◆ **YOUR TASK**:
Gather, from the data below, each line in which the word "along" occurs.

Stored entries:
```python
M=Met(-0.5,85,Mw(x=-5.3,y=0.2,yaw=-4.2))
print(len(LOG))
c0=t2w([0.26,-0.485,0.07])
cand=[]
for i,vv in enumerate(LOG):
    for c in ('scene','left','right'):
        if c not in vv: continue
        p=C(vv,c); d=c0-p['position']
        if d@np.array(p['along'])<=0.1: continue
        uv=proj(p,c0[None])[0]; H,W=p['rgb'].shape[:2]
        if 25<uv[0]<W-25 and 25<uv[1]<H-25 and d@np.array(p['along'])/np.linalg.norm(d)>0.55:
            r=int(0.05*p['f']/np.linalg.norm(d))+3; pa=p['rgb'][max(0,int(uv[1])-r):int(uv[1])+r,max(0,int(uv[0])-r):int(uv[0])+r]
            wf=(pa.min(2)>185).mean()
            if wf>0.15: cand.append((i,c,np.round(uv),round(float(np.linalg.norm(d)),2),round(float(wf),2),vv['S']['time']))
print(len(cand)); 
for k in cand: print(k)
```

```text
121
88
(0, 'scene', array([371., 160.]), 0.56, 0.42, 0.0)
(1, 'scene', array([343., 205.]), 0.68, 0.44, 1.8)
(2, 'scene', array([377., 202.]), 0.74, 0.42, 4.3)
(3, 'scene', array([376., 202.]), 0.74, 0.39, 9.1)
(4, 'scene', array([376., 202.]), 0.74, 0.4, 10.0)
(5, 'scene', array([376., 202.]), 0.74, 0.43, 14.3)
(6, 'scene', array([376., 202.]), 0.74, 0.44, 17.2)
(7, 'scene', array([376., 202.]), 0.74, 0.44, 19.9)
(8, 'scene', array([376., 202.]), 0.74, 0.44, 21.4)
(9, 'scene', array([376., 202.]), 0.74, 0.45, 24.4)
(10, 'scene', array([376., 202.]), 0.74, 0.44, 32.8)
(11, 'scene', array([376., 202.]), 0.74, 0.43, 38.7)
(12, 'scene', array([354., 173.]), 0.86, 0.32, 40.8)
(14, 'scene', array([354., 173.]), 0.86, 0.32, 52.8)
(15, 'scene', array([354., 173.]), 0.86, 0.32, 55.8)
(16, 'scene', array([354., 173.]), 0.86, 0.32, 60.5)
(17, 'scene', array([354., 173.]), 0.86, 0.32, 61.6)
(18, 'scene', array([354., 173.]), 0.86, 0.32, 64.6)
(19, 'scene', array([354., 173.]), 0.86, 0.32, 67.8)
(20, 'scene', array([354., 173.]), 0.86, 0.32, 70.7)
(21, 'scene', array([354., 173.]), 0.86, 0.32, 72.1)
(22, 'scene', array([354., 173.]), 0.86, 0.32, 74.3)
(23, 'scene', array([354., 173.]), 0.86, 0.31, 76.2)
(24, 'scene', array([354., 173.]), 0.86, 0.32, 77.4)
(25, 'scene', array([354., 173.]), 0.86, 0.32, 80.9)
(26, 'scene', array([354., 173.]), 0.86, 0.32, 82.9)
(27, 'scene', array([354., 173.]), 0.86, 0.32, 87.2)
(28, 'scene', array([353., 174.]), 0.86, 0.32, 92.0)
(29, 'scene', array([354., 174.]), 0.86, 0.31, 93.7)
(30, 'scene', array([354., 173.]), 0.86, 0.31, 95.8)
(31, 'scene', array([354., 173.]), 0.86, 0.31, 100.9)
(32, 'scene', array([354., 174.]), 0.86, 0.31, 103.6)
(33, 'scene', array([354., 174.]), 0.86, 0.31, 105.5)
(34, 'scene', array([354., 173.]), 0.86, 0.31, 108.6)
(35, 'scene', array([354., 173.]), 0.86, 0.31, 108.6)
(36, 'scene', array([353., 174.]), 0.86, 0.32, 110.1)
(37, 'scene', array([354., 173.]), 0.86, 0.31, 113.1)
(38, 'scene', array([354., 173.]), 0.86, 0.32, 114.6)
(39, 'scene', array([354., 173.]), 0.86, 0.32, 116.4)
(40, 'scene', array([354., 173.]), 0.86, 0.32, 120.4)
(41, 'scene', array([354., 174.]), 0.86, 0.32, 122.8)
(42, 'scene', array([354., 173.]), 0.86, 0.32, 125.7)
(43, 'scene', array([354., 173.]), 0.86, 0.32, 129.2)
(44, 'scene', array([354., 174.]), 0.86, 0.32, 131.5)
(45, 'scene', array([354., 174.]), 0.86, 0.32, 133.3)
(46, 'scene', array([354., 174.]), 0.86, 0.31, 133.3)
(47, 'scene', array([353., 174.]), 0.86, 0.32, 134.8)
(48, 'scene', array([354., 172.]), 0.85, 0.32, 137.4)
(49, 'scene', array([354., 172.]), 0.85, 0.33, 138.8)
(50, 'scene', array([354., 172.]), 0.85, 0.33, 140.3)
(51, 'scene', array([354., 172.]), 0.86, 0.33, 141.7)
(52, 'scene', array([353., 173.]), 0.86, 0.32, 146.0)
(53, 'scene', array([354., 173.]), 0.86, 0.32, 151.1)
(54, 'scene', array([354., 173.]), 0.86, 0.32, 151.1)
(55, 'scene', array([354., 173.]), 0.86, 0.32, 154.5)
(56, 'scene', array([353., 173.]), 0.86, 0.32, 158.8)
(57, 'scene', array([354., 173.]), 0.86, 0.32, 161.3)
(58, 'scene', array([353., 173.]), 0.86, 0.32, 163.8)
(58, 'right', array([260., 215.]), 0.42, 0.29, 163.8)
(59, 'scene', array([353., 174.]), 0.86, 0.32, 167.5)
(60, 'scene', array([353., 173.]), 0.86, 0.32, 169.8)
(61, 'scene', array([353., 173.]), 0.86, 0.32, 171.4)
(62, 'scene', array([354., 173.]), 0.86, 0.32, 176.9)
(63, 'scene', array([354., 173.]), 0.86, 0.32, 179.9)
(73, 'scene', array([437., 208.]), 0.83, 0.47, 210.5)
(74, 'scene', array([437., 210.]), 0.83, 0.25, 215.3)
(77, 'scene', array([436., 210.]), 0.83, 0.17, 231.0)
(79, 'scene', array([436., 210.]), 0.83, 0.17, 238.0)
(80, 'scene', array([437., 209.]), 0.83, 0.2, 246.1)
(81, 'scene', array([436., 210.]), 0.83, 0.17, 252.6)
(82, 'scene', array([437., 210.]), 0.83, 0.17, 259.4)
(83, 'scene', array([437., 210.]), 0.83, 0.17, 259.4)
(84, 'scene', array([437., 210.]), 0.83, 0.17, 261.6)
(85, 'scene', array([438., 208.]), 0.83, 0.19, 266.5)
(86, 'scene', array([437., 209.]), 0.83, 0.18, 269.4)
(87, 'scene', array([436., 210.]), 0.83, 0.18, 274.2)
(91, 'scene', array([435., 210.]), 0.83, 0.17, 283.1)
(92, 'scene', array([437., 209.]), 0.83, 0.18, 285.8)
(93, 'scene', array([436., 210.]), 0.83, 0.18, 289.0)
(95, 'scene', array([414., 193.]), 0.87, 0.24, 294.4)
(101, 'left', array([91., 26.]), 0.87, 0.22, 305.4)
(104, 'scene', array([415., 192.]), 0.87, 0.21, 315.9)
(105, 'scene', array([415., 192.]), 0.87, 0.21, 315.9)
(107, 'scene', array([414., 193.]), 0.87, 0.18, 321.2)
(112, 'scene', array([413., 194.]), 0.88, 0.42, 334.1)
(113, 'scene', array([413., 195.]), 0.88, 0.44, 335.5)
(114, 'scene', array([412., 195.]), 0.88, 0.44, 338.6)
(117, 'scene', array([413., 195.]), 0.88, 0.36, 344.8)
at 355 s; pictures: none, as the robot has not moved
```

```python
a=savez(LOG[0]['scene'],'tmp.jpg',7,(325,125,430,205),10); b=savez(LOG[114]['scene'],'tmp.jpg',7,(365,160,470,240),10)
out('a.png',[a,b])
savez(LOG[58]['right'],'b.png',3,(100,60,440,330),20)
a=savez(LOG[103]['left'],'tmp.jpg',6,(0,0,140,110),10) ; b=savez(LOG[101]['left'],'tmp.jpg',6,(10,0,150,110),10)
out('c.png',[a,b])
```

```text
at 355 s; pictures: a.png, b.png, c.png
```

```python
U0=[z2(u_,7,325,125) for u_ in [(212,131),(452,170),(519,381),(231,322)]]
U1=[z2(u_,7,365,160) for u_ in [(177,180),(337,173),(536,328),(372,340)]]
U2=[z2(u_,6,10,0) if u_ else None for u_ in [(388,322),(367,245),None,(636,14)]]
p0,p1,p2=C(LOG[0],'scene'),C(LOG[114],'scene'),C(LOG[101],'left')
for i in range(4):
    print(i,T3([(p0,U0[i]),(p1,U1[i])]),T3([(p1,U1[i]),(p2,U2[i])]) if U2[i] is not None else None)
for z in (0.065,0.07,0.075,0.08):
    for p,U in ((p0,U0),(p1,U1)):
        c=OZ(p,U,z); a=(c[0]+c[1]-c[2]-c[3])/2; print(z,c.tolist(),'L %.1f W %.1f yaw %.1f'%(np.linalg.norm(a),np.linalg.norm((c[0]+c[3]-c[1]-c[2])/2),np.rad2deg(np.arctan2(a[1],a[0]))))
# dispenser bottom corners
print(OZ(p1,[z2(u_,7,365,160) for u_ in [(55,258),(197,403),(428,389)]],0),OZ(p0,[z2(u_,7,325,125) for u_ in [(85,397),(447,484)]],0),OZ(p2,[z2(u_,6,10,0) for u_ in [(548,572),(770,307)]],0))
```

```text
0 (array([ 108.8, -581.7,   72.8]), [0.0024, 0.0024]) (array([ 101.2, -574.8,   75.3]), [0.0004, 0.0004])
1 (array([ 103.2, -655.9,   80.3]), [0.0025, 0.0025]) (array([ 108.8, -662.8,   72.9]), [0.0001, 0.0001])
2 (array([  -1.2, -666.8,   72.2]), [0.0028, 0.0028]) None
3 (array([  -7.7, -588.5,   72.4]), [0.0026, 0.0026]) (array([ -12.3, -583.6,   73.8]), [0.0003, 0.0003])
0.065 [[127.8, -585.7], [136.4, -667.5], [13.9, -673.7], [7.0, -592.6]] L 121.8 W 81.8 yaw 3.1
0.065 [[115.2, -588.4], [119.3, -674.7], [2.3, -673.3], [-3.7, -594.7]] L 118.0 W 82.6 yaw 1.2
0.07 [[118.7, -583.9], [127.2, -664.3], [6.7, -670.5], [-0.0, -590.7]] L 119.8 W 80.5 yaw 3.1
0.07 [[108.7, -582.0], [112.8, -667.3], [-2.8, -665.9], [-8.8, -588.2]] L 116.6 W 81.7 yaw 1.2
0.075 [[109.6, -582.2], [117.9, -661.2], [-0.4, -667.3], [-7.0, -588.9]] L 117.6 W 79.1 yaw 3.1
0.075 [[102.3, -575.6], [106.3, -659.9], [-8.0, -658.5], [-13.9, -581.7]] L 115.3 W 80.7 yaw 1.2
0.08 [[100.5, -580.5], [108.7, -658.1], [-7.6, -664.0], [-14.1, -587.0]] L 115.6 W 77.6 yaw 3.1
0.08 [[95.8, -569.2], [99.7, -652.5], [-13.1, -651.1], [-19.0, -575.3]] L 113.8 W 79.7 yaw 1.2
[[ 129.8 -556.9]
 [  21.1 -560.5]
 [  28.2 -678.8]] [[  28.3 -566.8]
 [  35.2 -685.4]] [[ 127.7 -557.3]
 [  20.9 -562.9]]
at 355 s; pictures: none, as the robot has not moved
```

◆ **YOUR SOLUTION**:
        if d@np.array(p['along'])<=0.1: continue
        if 25<uv[0]<W-25 and 25<uv[1]<H-25 and d@np.array(p['along'])/np.linalg.norm(d)>0.55:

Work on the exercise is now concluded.